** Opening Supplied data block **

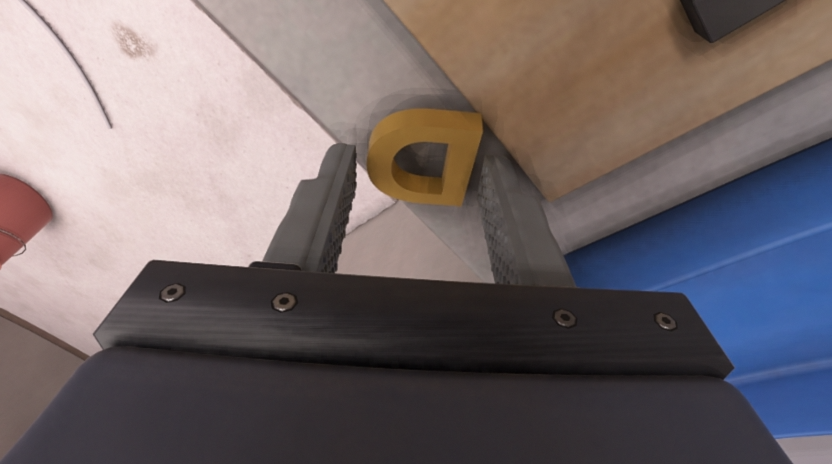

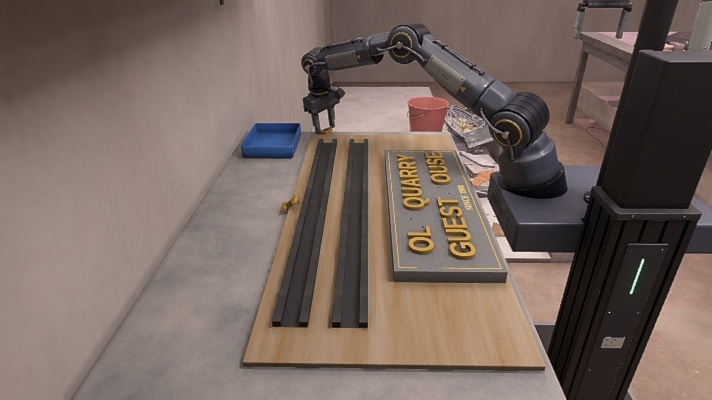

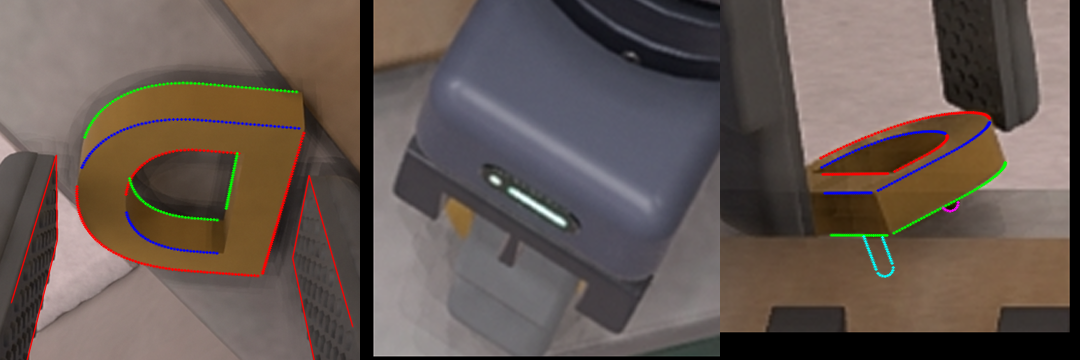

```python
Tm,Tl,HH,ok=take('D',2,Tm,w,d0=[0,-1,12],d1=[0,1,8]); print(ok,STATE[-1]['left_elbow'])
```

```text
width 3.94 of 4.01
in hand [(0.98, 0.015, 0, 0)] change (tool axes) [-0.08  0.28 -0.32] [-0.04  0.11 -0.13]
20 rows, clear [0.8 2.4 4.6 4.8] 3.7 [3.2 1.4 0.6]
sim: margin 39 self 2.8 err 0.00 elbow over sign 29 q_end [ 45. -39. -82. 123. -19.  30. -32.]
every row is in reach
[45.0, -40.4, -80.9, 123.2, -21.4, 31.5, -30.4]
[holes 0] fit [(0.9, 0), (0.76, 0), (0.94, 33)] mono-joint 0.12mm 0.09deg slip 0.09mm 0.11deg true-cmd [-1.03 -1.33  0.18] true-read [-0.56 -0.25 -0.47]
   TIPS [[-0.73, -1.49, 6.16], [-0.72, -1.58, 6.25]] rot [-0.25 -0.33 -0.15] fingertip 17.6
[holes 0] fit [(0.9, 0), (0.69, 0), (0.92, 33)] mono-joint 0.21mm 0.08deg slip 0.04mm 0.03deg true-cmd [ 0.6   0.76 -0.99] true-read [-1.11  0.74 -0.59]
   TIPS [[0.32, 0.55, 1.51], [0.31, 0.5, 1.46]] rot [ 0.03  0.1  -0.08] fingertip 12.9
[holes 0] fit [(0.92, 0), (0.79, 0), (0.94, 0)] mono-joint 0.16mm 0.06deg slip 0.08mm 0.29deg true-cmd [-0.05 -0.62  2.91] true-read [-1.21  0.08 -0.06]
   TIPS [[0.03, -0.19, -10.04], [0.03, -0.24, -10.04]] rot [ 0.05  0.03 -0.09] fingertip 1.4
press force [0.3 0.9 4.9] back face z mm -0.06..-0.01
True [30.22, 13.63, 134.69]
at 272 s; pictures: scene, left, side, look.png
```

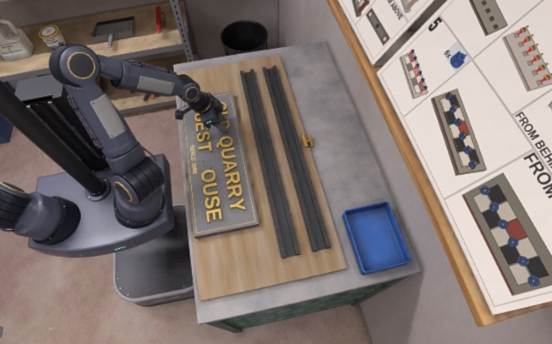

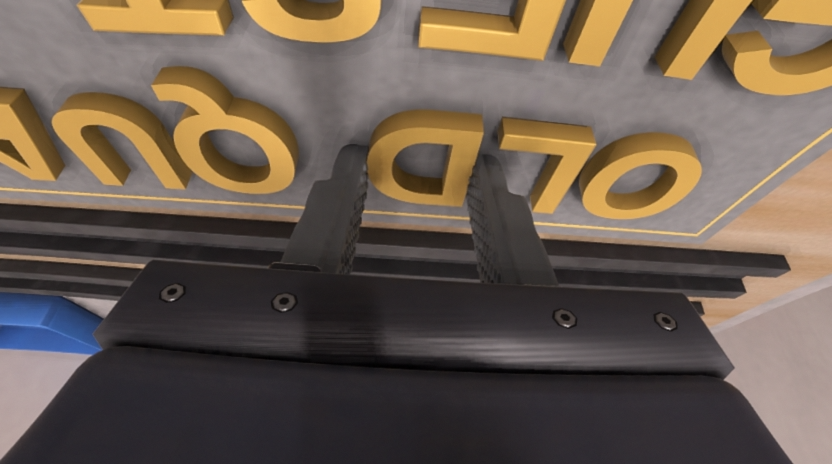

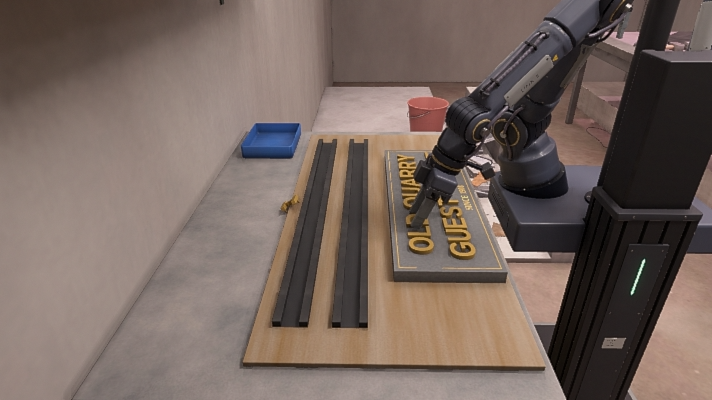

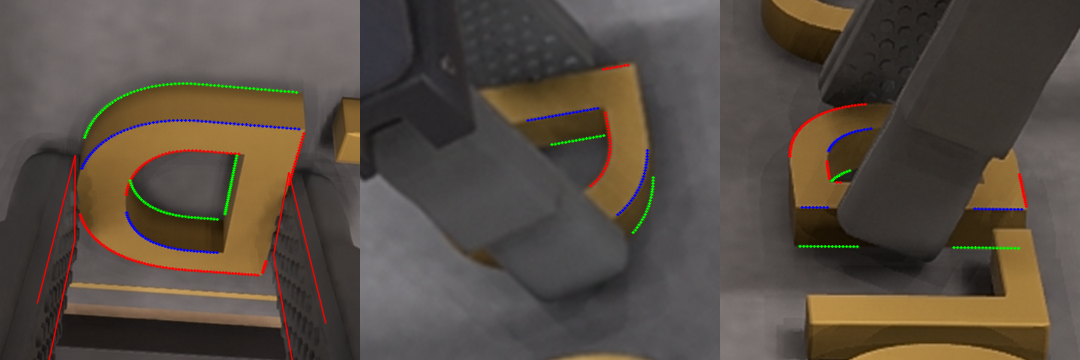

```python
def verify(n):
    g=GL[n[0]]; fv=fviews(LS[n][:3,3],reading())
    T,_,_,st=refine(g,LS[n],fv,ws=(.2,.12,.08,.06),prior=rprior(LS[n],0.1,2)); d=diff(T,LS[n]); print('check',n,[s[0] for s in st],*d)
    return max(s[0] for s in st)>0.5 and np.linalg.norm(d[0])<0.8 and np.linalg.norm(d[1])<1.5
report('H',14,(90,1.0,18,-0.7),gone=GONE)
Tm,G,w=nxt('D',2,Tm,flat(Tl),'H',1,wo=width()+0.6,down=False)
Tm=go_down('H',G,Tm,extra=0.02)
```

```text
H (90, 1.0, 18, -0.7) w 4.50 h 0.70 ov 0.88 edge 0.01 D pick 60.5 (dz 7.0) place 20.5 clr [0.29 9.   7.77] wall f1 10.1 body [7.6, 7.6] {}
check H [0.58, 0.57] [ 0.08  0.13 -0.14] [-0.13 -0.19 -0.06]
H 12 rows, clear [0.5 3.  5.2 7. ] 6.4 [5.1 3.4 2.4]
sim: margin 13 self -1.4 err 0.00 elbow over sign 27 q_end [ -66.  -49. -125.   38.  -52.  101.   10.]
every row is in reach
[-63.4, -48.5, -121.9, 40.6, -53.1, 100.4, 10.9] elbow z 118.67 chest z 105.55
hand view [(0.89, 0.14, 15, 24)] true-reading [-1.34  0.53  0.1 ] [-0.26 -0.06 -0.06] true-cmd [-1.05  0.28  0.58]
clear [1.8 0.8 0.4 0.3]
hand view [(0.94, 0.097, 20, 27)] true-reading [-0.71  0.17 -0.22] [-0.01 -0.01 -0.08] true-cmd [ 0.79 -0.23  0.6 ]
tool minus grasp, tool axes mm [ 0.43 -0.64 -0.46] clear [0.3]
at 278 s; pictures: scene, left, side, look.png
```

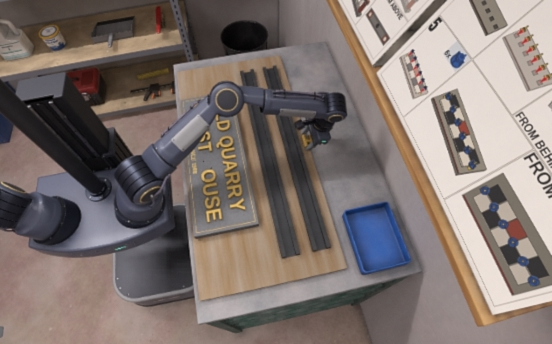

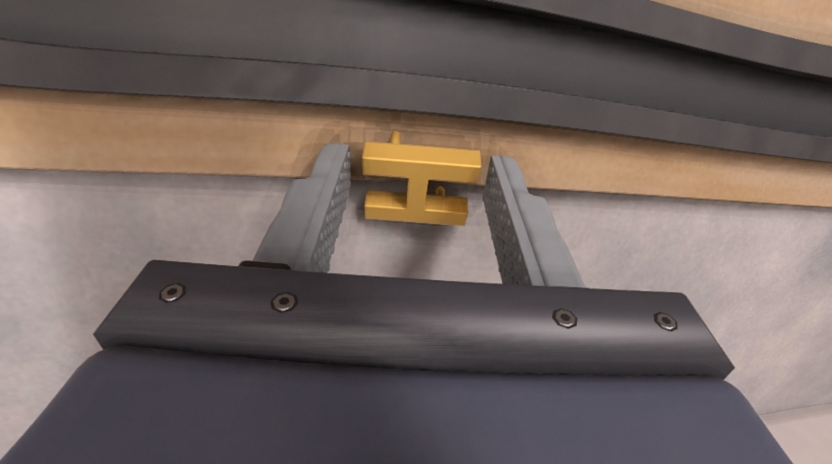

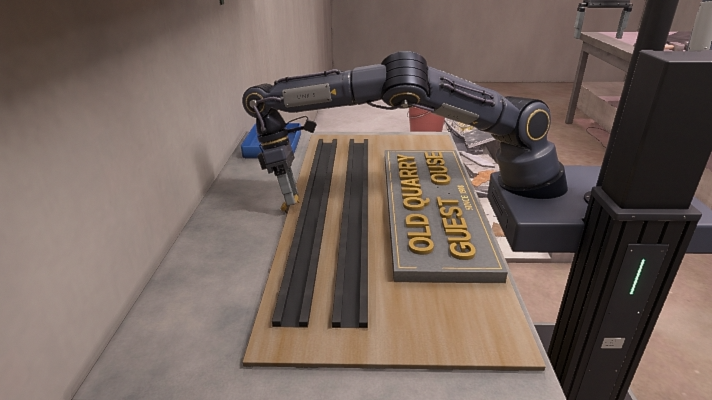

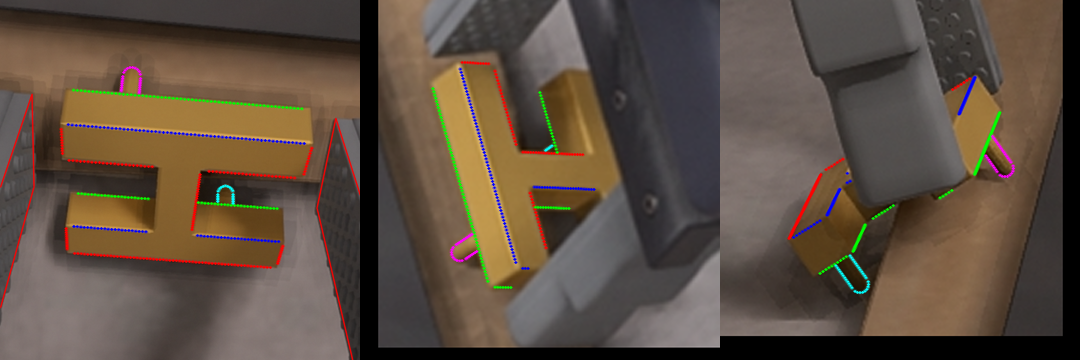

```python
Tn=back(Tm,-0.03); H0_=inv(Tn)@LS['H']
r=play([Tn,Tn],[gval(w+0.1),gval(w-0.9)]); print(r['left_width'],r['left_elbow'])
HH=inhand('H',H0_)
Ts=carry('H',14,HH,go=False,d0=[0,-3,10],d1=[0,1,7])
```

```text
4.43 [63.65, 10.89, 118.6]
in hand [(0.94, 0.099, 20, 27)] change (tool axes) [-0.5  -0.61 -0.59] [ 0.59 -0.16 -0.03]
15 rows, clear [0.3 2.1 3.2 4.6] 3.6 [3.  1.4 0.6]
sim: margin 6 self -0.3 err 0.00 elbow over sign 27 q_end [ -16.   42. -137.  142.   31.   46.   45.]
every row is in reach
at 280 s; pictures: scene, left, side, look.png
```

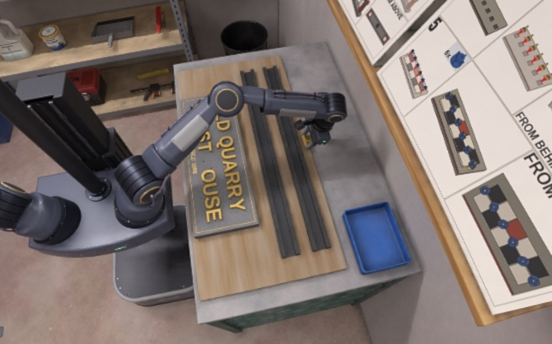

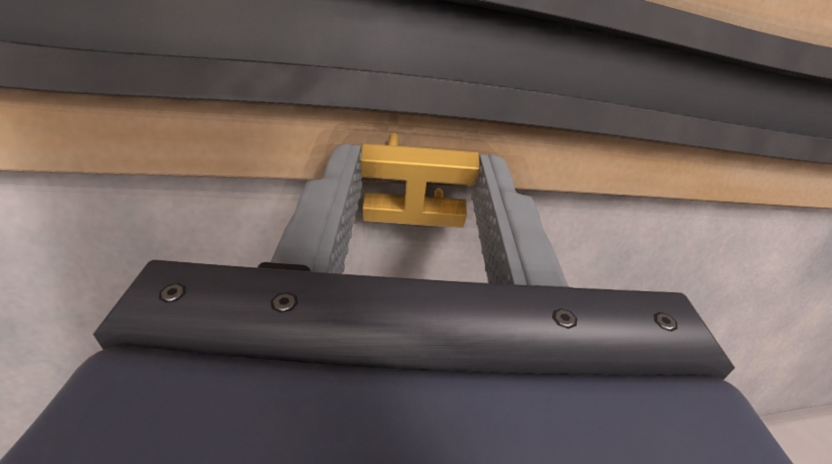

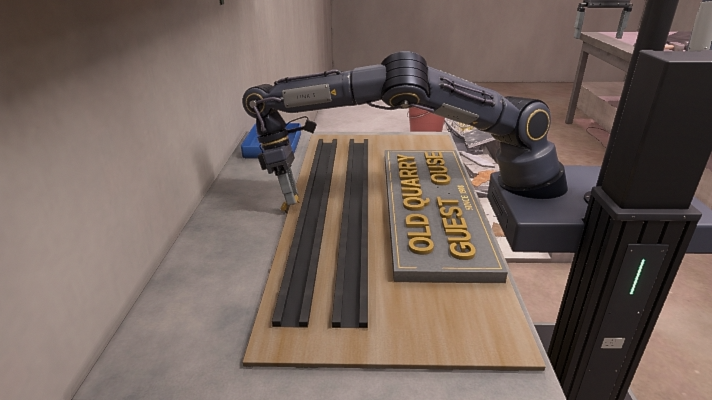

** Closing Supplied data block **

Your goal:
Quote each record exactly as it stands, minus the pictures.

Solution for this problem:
```python
Tm,Tl,HH,ok=take('D',2,Tm,w,d0=[0,-1,12],d1=[0,1,8]); print(ok,STATE[-1]['left_elbow'])
```

```text
width 3.94 of 4.01
in hand [(0.98, 0.015, 0, 0)] change (tool axes) [-0.08  0.28 -0.32] [-0.04  0.11 -0.13]
20 rows, clear [0.8 2.4 4.6 4.8] 3.7 [3.2 1.4 0.6]
sim: margin 39 self 2.8 err 0.00 elbow over sign 29 q_end [ 45. -39. -82. 123. -19.  30. -32.]
every row is in reach
[45.0, -40.4, -80.9, 123.2, -21.4, 31.5, -30.4]
[holes 0] fit [(0.9, 0), (0.76, 0), (0.94, 33)] mono-joint 0.12mm 0.09deg slip 0.09mm 0.11deg true-cmd [-1.03 -1.33  0.18] true-read [-0.56 -0.25 -0.47]
   TIPS [[-0.73, -1.49, 6.16], [-0.72, -1.58, 6.25]] rot [-0.25 -0.33 -0.15] fingertip 17.6
[holes 0] fit [(0.9, 0), (0.69, 0), (0.92, 33)] mono-joint 0.21mm 0.08deg slip 0.04mm 0.03deg true-cmd [ 0.6   0.76 -0.99] true-read [-1.11  0.74 -0.59]
   TIPS [[0.32, 0.55, 1.51], [0.31, 0.5, 1.46]] rot [ 0.03  0.1  -0.08] fingertip 12.9
[holes 0] fit [(0.92, 0), (0.79, 0), (0.94, 0)] mono-joint 0.16mm 0.06deg slip 0.08mm 0.29deg true-cmd [-0.05 -0.62  2.91] true-read [-1.21  0.08 -0.06]
   TIPS [[0.03, -0.19, -10.04], [0.03, -0.24, -10.04]] rot [ 0.05  0.03 -0.09] fingertip 1.4
press force [0.3 0.9 4.9] back face z mm -0.06..-0.01
True [30.22, 13.63, 134.69]
at 272 s; pictures: scene, left, side, look.png
```





```python
def verify(n):
    g=GL[n[0]]; fv=fviews(LS[n][:3,3],reading())
    T,_,_,st=refine(g,LS[n],fv,ws=(.2,.12,.08,.06),prior=rprior(LS[n],0.1,2)); d=diff(T,LS[n]); print('check',n,[s[0] for s in st],*d)
    return max(s[0] for s in st)>0.5 and np.linalg.norm(d[0])<0.8 and np.linalg.norm(d[1])<1.5
report('H',14,(90,1.0,18,-0.7),gone=GONE)
Tm,G,w=nxt('D',2,Tm,flat(Tl),'H',1,wo=width()+0.6,down=False)
Tm=go_down('H',G,Tm,extra=0.02)
```

```text
H (90, 1.0, 18, -0.7) w 4.50 h 0.70 ov 0.88 edge 0.01 D pick 60.5 (dz 7.0) place 20.5 clr [0.29 9.   7.77] wall f1 10.1 body [7.6, 7.6] {}
check H [0.58, 0.57] [ 0.08  0.13 -0.14] [-0.13 -0.19 -0.06]
H 12 rows, clear [0.5 3.  5.2 7. ] 6.4 [5.1 3.4 2.4]
sim: margin 13 self -1.4 err 0.00 elbow over sign 27 q_end [ -66.  -49. -125.   38.  -52.  101.   10.]
every row is in reach
[-63.4, -48.5, -121.9, 40.6, -53.1, 100.4, 10.9] elbow z 118.67 chest z 105.55
hand view [(0.89, 0.14, 15, 24)] true-reading [-1.34  0.53  0.1 ] [-0.26 -0.06 -0.06] true-cmd [-1.05  0.28  0.58]
clear [1.8 0.8 0.4 0.3]
hand view [(0.94, 0.097, 20, 27)] true-reading [-0.71  0.17 -0.22] [-0.01 -0.01 -0.08] true-cmd [ 0.79 -0.23  0.6 ]
tool minus grasp, tool axes mm [ 0.43 -0.64 -0.46] clear [0.3]
at 278 s; pictures: scene, left, side, look.png
```





```python
Tn=back(Tm,-0.03); H0_=inv(Tn)@LS['H']
r=play([Tn,Tn],[gval(w+0.1),gval(w-0.9)]); print(r['left_width'],r['left_elbow'])
HH=inhand('H',H0_)
Ts=carry('H',14,HH,go=False,d0=[0,-3,10],d1=[0,1,7])
```

```text
4.43 [63.65, 10.89, 118.6]
in hand [(0.94, 0.099, 20, 27)] change (tool axes) [-0.5  -0.61 -0.59] [ 0.59 -0.16 -0.03]
15 rows, clear [0.3 2.1 3.2 4.6] 3.6 [3.  1.4 0.6]
sim: margin 6 self -0.3 err 0.00 elbow over sign 27 q_end [ -16.   42. -137.  142.   31.   46.   45.]
every row is in reach
at 280 s; pictures: scene, left, side, look.png
```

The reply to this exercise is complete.